Interview & Feature

Wir haben versucht, mit Franz Ferdinand über ihren Neuanfang zu sprechen: „Fick den Typen! Fick die Siebziger!“


Was macht man als Band, wenn eines der Gründungsmitglieder aussteigt? Die Strategie von Franz Ferdinand: ein Neuanfang, der aber nur in Teilbereichen kommuniziert werden darf. Ein Treffen, das dann doch noch ganz schön wurde.

Mitten im Eingangsbereich der „Gibson Guitar Lounge“ steht ein Elefant. Er ist so grau wie der Berliner Winterhimmel, sieht aber eigentlich recht freundlich aus. Trotzdem hat man Angst, dass er seine Ruhe verliert. Sich um die eigene Achse dreht. Das wäre ungut, denn er würde mit seinem dicken Hintern all die sicherlich sehr teuren Gibson-Gitarren zerstören, die das Unternehmen in seinem Showroom an die Wände gehängt hat. Das Komische: Außer dem Journalisten scheint sich niemand so recht für den Elefanten zu interessieren. Alle Anwesenden außer dem Journalisten marschieren einfach durch ihn durch.

Der Name des Elefanten lautet McCarthy, beziehungsweise, eigentlich ist es viel komplizierter. Der Elefant heißt „Die Nicht-mehr-Mitgliedschaft von Nick McCarthy bei Franz Ferdinand“. Der Journalist wurde vor dem Termin dazu angehalten, zu diesem Themenkomplex keine Fragen zu stellen. Man kennt solche Vorgaben aus der Welt der Riesenrockstars. Kanye West. Metallica. Eminem. Da wird man gebeten, gewisse Themenkomplexe zu umschiffen, meistens solche privater Natur.

Aber wenn Franz Ferdinand das erste Studioalbum ohne einen ihrer beiden bisherigen Hauptsongwriter abliefern, ist das doch etwas anderes. Das ist interessant. Aber man sollte einen Elefanten nicht reizen.
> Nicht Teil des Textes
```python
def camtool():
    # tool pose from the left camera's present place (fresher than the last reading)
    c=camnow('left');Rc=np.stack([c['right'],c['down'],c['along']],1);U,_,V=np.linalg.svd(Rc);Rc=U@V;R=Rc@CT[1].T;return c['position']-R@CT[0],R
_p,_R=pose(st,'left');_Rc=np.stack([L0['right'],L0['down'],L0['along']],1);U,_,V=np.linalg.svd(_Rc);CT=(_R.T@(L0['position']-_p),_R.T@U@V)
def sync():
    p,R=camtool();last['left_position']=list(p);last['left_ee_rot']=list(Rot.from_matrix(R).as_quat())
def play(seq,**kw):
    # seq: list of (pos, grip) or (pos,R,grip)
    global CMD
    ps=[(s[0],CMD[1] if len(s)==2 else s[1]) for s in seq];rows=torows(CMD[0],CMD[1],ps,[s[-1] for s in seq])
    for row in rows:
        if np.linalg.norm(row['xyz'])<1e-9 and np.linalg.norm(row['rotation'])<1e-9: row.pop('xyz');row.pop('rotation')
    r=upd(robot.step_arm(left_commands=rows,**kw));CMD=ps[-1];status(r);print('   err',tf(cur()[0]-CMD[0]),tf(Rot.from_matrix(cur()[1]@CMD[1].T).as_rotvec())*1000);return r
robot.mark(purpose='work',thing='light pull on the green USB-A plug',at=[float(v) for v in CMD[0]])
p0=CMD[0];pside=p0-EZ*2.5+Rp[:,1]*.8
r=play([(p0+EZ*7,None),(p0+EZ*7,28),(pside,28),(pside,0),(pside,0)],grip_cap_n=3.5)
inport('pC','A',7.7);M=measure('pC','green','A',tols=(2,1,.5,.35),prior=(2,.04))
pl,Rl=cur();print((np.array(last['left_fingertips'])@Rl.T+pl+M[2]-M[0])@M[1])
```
Also quetscht sich der Journalist auf dem Weg zu dem Zimmer, in dem das Interview stattfinden soll, an ihm vorbei und partizipiert an dem Gespräch, dass zwischen Plattenfirmenfrau und Alex Kapranos stattfindet und das sich um den besonders hochwertigen, weil temperatursensiblen Teekessel des örtlichen Caterings dreht. Den würde Kapranos, das sagt er so halbironisch, gerne mitnehmen.

Da hängen Gitarren im Wert von mehreren Hunderttausend Euros an der Wand. Kapranos interessiert sich vor allem für den Teekessel.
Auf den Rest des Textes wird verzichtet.